Even though SOMO itself had no presence in England, Lord Clarke found that its trade “involved a long term connection with the jurisdiction” in so far as it was “entirely foreseeable by SOMO” that a majority of the letters of credit against which it traded oil would have been issued out of London and subject to English law. As Lord Clarke expressly noted:
International trade, and particularly the international oil trade, is conducted predominantly by means of letters of credit. London is one of the two major financial centres of the world and enormous numbers of letters of credit are issued by international banks from their London branches. …
In these circumstances it was predictable that, if SOMO failed to honour an UNCITRAL arbitration award, it would find itself sued in an English court for the purpose of enforcing that award in accordance with international norms.
What about immunity pertaining to SOMO?
Notably, the Supreme Court was not required to consider whether SOMO itself, as a State entity, might enjoy State immunity.

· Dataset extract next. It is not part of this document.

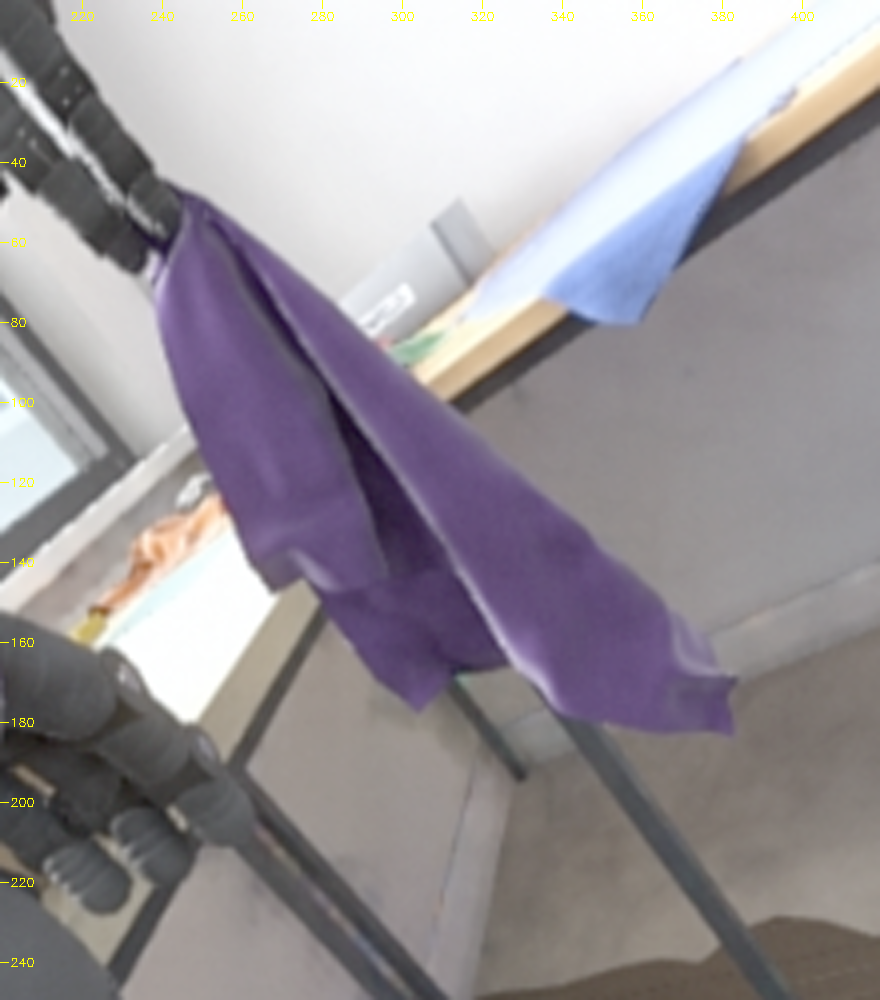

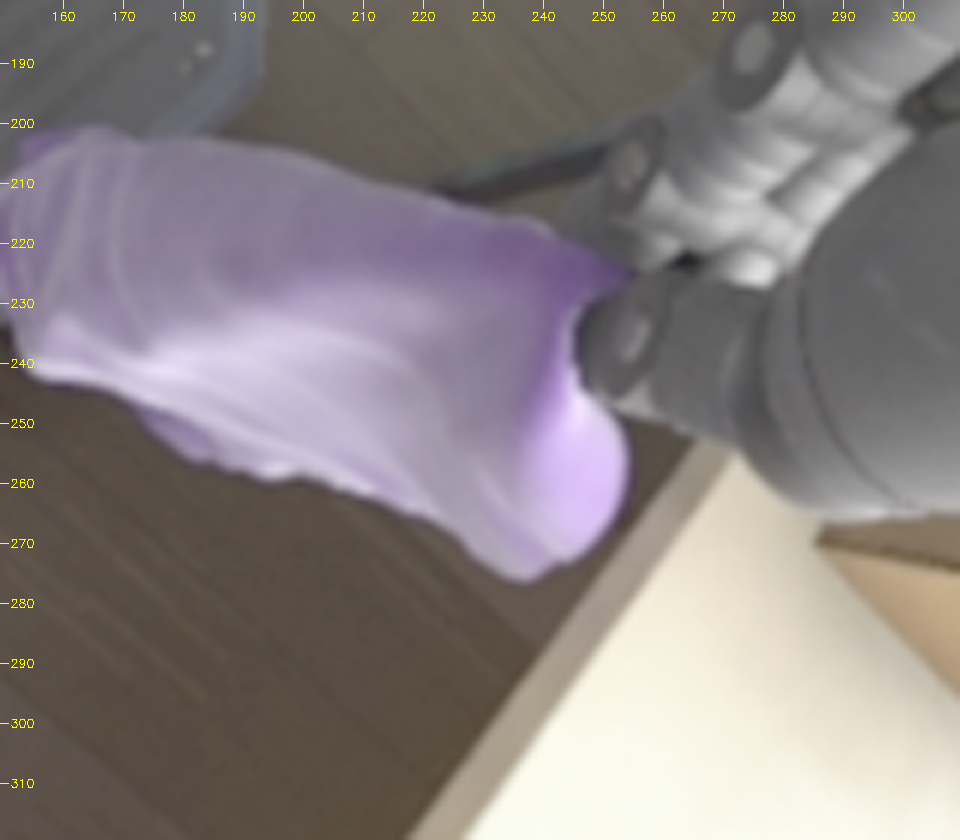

The Court of Appeal had previously determined that, on the evidence, SOMO was an organisation independent of the Republic of Iraq (“Iraq”). SOMO appeared to have been incorporated specifically to act as a separate commercial entity to stand between Iraq and the purchasers of oil and gas and appeared to be governed by its own board of directors. There was nothing to suggest that Iraq’s Ministry of Oil dictated the conduct of its day-to-day operations. Further, the Court of Appeal had rejected SOMO’s submission that the sale by SOMO of Iraq’s petroleum reserves could only be an exercise of Iraq’s sovereign authority, thus attracting State immunity. To the contrary, the Court of Appeal held that “[s]elling crude oil and entering into ancillary transactions of the kind represented by the letters of credit are ordinary commercial activities”. These findings were not challenged before the Supreme Court.
The Supreme Court’s rulings in Taurus send a clear signal to award creditors and award debtors alike that the United Kingdom remains one of the world’s most attractive pro-enforcement jurisdictions – including for execution of awards against the property of State companies. Under specific circumstances, even debts due to be paid to the central banks of foreign States may be available for attachment. Receivership orders may also be available where an award debtor’s business shows connection with England, even if the award debtor itself has no presence in England.
By unanimously overturning a decades-old precedent on the legal situs of letters of credit, the Supreme Court’s decision renders, for the first time, letters of credit issued by London banks but payable overseas amenable to attachment as assets located within English jurisdiction. Given the central importance of London to international trade as one of the major financial centres of the world from which letters of credit are issued – as the Supreme Court itself recognised – in enormous numbers, the Supreme Court’s decision will likely portend increased enforcement efforts against letters of credit issued by London banks regardless of where they are in fact payable.